Капендюхин и Марья в такие минуты незаметно отходят в сторону, за деревья, идут они туда не торопясь, будто нехотя, точно повинуясь чьему-то приказанию, возвращаются, не глядя друг на друга, не то смущённые, не то поссорившиеся.
Но однажды Марья вышла из леса быстро, лицо её было облито слезами, она отирала их со щёк ладонью и, улыбаясь виноватой улыбкой, подошла к Варваре Дмитриевне, опустилась на землю около неё и, поцеловав её в плечо, громко всхлипнула или засмеялась.
— Ну, побегайте ещё немножко, — торопливо сказала казначейша детям, — а потом — домой! Живо!
— Я буду ласточка! — вскрикнула Люба, бросаясь бежать.
— А я — ворон! — объявил Ванюшка, подумав, сел на корточки и, прыгая вслед за подругой, как лягушка, начал басом каркать, а потом поднялся и, тяжело, широко разводя руками, плавно побежал в поле.
— Что, Маша? — ласково спросила казначейша, гладя женщину по голове.
— Милая, — задыхаясь и вся покраснев, начала шептать нянька, — милая вы моя барыня, — согрешили мы! Не думала, не гадала, так — сразу, говорили, говорили, всё о хорошем, да как-то вдруг и обнялись, да крепко-крепко, — ах, мать пресвятая богородица! Как же теперь? Посоветуйте вы мне, поучите вы нас, — что делать-то будем? Боюсь… уж теперь, как переступили, сама я не своя буду и уж не знаю ничего…
Шептала, — а в голосе её и на лице горела пьяная радость, и глаза блестели великим счастьем.
— Дай вам бог добра, — тихо и ласково сказала барыня, — он, кажется, хороший человек…
— Ай, Варвара Митревна, какой славный! Так хорошо на смешном языке говорит — нянька моя! — а я его на три года моложе! «Спасибо, говорит, за ласку вашу», — это он-то мне!
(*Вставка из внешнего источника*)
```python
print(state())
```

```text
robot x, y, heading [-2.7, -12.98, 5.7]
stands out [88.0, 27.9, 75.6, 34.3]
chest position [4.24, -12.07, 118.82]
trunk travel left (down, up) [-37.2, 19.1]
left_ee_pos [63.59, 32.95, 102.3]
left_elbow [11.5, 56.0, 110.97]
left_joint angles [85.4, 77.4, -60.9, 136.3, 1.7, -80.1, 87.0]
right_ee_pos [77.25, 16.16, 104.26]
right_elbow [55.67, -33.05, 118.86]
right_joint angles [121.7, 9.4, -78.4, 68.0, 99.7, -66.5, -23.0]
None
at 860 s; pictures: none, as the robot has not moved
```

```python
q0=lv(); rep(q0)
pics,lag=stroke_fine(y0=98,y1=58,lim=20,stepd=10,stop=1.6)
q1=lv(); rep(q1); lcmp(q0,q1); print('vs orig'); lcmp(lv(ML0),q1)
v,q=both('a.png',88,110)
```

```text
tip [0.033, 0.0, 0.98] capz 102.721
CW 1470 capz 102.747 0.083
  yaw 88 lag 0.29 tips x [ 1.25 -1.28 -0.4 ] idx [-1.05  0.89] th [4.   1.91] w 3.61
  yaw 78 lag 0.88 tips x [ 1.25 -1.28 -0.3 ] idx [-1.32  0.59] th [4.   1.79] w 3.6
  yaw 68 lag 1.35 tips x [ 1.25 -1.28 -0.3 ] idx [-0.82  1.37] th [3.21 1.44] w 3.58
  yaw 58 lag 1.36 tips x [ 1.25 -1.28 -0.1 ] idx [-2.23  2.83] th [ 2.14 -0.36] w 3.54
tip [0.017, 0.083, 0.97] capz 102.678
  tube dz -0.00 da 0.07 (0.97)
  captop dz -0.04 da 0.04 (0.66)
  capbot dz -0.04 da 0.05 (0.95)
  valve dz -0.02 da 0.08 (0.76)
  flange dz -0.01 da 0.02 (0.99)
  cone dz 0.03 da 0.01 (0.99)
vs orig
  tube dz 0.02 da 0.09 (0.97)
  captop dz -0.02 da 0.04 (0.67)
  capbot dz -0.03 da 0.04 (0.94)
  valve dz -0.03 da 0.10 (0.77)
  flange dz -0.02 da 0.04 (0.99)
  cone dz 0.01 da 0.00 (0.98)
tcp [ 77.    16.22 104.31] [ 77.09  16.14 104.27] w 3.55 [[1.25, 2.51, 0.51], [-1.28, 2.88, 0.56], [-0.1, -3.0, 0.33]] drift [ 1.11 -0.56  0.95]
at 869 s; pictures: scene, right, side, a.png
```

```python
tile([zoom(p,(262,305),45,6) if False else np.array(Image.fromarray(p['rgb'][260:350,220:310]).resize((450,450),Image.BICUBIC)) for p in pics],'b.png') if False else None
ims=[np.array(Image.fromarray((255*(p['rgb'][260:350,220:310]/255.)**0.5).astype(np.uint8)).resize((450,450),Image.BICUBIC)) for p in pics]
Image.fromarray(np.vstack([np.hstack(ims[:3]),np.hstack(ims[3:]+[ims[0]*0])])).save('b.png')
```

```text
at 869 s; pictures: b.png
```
И всё на вы, ей-богу! Нифонт! — радостно и громко закричала она, — идите сюда! Скорее…
А он, наклоня голову, уже стоял сзади них, отковыривая пальцем кору сосны, и на зов Марьи ответил смущённо и виновато:
— Тут, пани Варвара, дело божие; вона, Марья, така гарна людина и стала як сестра рiдная мини! И говорим вместе, и молчим вместе. Ту божью мне ласку, той подарок её я ж принимаю честным сердцем, — вы не беспокойтесь, пани, и вы, ненько! Мы — поженимось, — мне ще год семь мисяцев и одиннадцать днiй служить, а потом я уже и свободен.
— Голубушка, — перебила Марья, — не могу даже сказать, как жалею его: говорит он про степи, про волов этих — а я реву! Один, сторона чужая, говор другой даже… Думаю — господи…
Варвара Дмитриевна смотрела на них, весело улыбаясь; ей хотелось сказать им какие-то хорошие, на всю жизнь памятные слова, сказать от полного сердца, но в нём тихонько билась маленькая грусть, и было в нём немножко зависти чужому счастью.